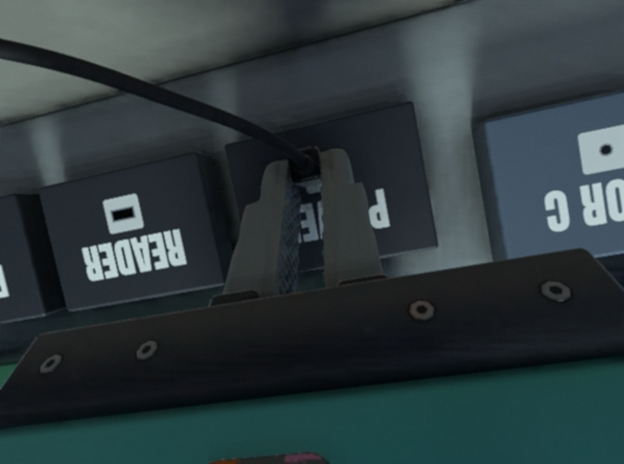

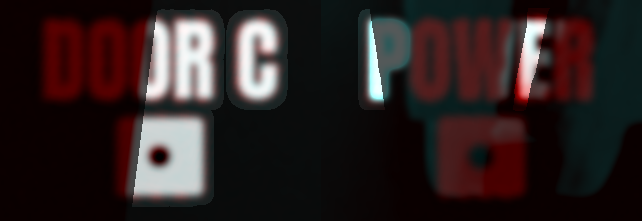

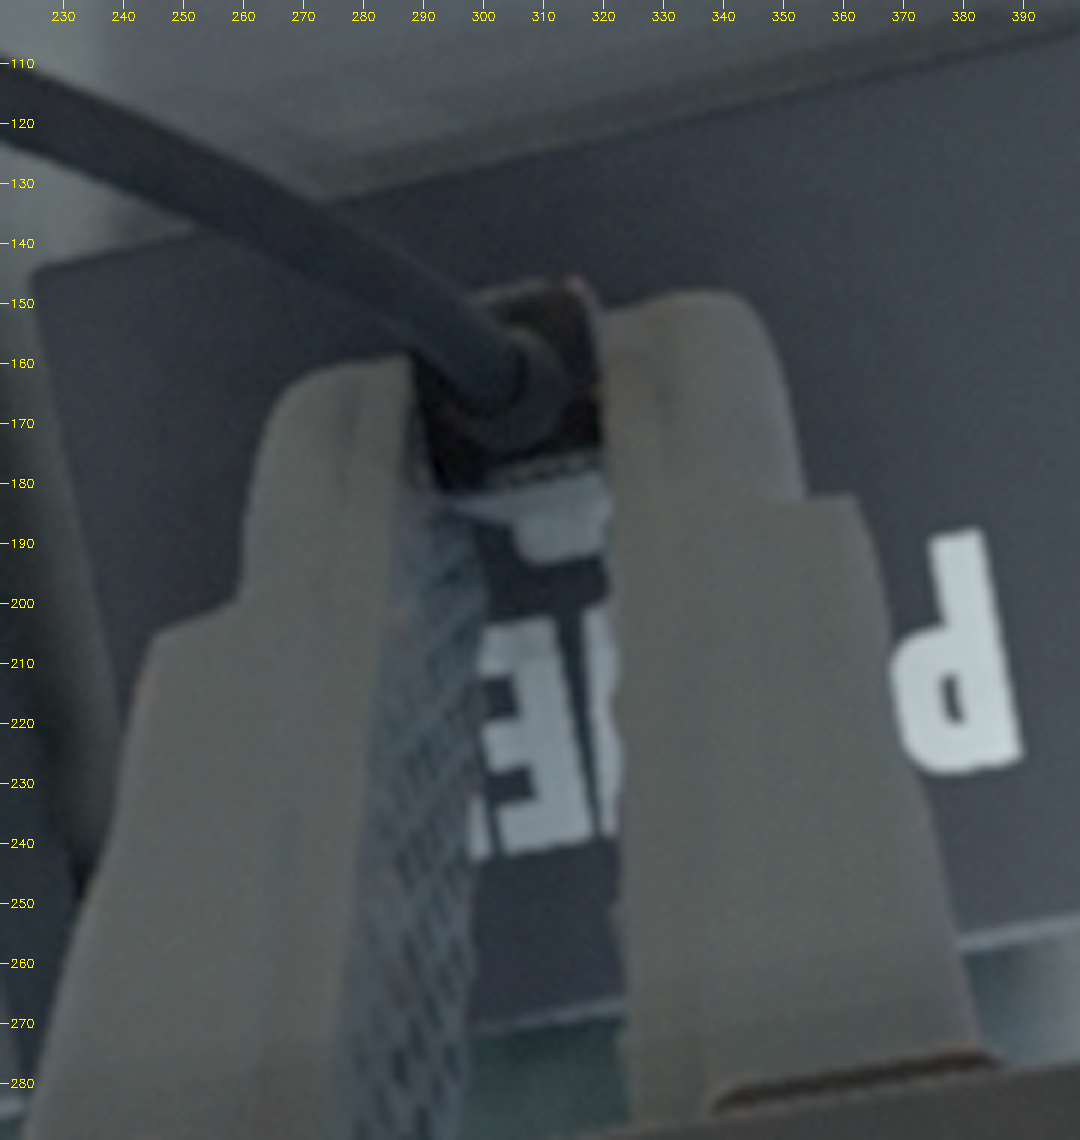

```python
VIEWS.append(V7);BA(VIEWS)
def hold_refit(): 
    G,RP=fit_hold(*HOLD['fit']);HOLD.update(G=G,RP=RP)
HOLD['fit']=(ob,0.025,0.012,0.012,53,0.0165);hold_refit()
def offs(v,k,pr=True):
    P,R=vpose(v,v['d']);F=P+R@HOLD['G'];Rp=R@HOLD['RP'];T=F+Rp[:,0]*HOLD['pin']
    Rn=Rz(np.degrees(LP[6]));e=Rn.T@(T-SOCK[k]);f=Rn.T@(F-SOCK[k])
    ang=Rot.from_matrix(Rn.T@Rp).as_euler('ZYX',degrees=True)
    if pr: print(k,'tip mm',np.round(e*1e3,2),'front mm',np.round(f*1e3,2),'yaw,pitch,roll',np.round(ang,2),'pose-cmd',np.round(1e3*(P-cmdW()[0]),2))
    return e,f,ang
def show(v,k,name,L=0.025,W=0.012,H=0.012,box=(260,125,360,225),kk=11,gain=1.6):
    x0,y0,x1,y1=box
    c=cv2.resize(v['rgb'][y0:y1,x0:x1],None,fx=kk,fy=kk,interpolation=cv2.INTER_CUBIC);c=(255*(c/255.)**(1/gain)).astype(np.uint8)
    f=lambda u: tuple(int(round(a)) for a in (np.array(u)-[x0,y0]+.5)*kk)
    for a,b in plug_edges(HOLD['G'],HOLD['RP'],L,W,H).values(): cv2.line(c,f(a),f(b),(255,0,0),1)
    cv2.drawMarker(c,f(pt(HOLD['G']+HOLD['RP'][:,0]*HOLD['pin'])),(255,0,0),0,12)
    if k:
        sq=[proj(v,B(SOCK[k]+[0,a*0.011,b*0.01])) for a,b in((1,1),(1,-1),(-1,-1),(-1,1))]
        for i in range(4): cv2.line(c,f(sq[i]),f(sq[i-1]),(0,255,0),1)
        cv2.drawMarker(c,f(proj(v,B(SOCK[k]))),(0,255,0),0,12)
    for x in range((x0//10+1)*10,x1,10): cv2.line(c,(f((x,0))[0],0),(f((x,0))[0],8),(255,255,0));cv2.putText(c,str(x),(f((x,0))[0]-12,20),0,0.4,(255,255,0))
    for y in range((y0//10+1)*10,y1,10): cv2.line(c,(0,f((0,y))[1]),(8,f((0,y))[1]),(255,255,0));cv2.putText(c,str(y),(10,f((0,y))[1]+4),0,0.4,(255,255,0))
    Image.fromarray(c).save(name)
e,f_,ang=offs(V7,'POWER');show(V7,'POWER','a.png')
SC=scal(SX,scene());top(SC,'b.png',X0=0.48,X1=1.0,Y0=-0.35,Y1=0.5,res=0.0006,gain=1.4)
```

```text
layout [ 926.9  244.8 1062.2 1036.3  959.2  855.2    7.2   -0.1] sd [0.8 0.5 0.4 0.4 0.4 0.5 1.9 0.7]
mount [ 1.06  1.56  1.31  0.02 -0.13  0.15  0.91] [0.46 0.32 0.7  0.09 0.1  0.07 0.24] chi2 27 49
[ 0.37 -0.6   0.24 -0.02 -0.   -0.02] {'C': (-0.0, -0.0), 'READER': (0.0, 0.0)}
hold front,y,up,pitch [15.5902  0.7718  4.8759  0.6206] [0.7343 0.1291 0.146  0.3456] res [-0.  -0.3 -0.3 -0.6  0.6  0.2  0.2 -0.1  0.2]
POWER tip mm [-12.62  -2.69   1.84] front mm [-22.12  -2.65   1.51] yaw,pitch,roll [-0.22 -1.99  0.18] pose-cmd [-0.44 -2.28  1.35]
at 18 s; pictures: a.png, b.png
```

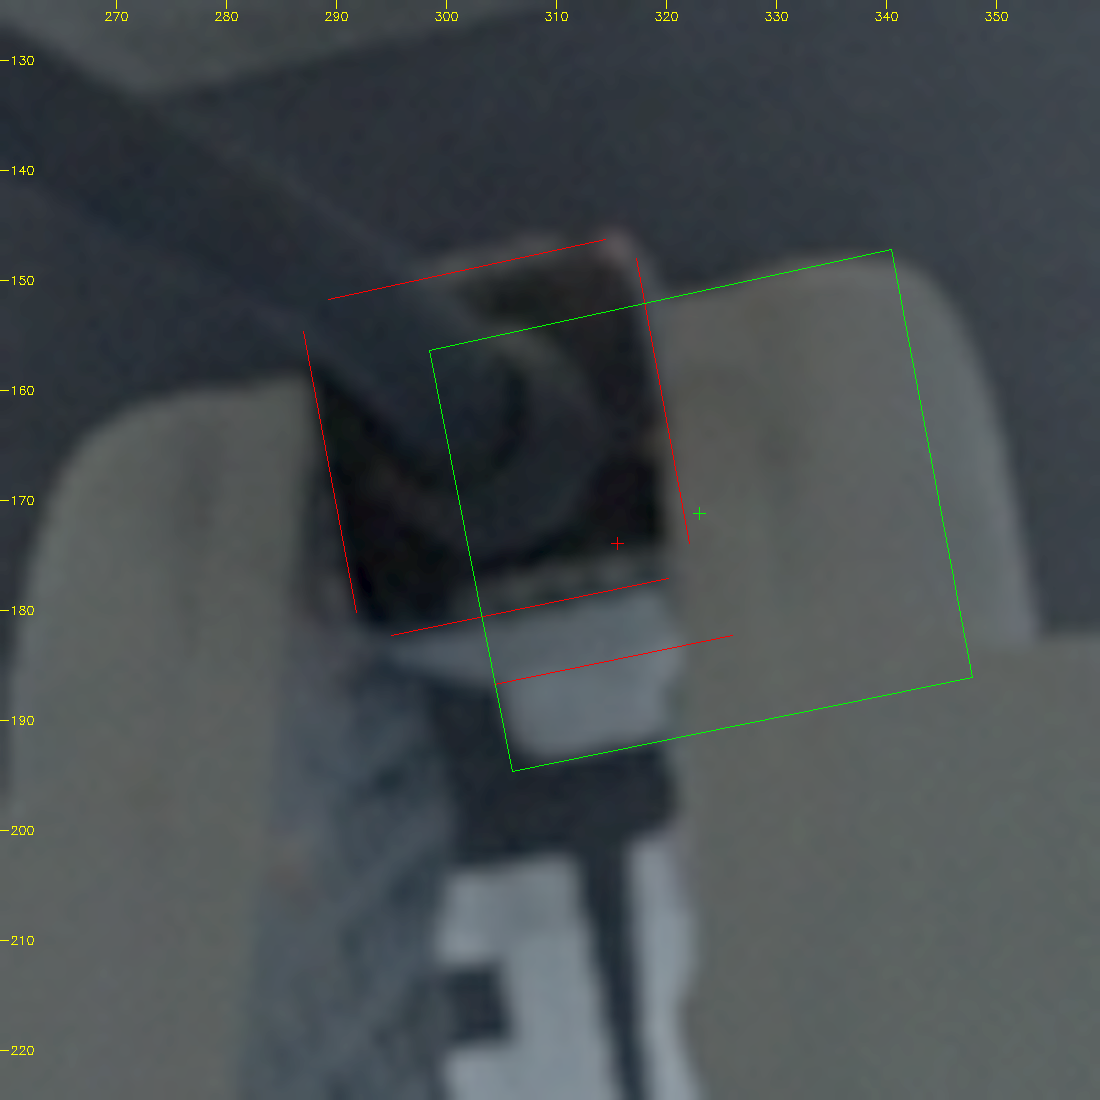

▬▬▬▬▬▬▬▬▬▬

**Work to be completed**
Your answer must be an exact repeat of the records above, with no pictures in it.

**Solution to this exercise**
```python
VIEWS.append(V7);BA(VIEWS)
def hold_refit(): 
    G,RP=fit_hold(*HOLD['fit']);HOLD.update(G=G,RP=RP)
HOLD['fit']=(ob,0.025,0.012,0.012,53,0.0165);hold_refit()
def offs(v,k,pr=True):
    P,R=vpose(v,v['d']);F=P+R@HOLD['G'];Rp=R@HOLD['RP'];T=F+Rp[:,0]*HOLD['pin']
    Rn=Rz(np.degrees(LP[6]));e=Rn.T@(T-SOCK[k]);f=Rn.T@(F-SOCK[k])
    ang=Rot.from_matrix(Rn.T@Rp).as_euler('ZYX',degrees=True)
    if pr: print(k,'tip mm',np.round(e*1e3,2),'front mm',np.round(f*1e3,2),'yaw,pitch,roll',np.round(ang,2),'pose-cmd',np.round(1e3*(P-cmdW()[0]),2))
    return e,f,ang
def show(v,k,name,L=0.025,W=0.012,H=0.012,box=(260,125,360,225),kk=11,gain=1.6):
    x0,y0,x1,y1=box
    c=cv2.resize(v['rgb'][y0:y1,x0:x1],None,fx=kk,fy=kk,interpolation=cv2.INTER_CUBIC);c=(255*(c/255.)**(1/gain)).astype(np.uint8)
    f=lambda u: tuple(int(round(a)) for a in (np.array(u)-[x0,y0]+.5)*kk)
    for a,b in plug_edges(HOLD['G'],HOLD['RP'],L,W,H).values(): cv2.line(c,f(a),f(b),(255,0,0),1)
    cv2.drawMarker(c,f(pt(HOLD['G']+HOLD['RP'][:,0]*HOLD['pin'])),(255,0,0),0,12)
    if k:
        sq=[proj(v,B(SOCK[k]+[0,a*0.011,b*0.01])) for a,b in((1,1),(1,-1),(-1,-1),(-1,1))]
        for i in range(4): cv2.line(c,f(sq[i]),f(sq[i-1]),(0,255,0),1)
        cv2.drawMarker(c,f(proj(v,B(SOCK[k]))),(0,255,0),0,12)
    for x in range((x0//10+1)*10,x1,10): cv2.line(c,(f((x,0))[0],0),(f((x,0))[0],8),(255,255,0));cv2.putText(c,str(x),(f((x,0))[0]-12,20),0,0.4,(255,255,0))
    for y in range((y0//10+1)*10,y1,10): cv2.line(c,(0,f((0,y))[1]),(8,f((0,y))[1]),(255,255,0));cv2.putText(c,str(y),(10,f((0,y))[1]+4),0,0.4,(255,255,0))
    Image.fromarray(c).save(name)
e,f_,ang=offs(V7,'POWER');show(V7,'POWER','a.png')
SC=scal(SX,scene());top(SC,'b.png',X0=0.48,X1=1.0,Y0=-0.35,Y1=0.5,res=0.0006,gain=1.4)
```

```text
layout [ 926.9  244.8 1062.2 1036.3  959.2  855.2    7.2   -0.1] sd [0.8 0.5 0.4 0.4 0.4 0.5 1.9 0.7]
mount [ 1.06  1.56  1.31  0.02 -0.13  0.15  0.91] [0.46 0.32 0.7  0.09 0.1  0.07 0.24] chi2 27 49
[ 0.37 -0.6   0.24 -0.02 -0.   -0.02] {'C': (-0.0, -0.0), 'READER': (0.0, 0.0)}
hold front,y,up,pitch [15.5902  0.7718  4.8759  0.6206] [0.7343 0.1291 0.146  0.3456] res [-0.  -0.3 -0.3 -0.6  0.6  0.2  0.2 -0.1  0.2]
POWER tip mm [-12.62  -2.69   1.84] front mm [-22.12  -2.65   1.51] yaw,pitch,roll [-0.22 -1.99  0.18] pose-cmd [-0.44 -2.28  1.35]
at 18 s; pictures: a.png, b.png
```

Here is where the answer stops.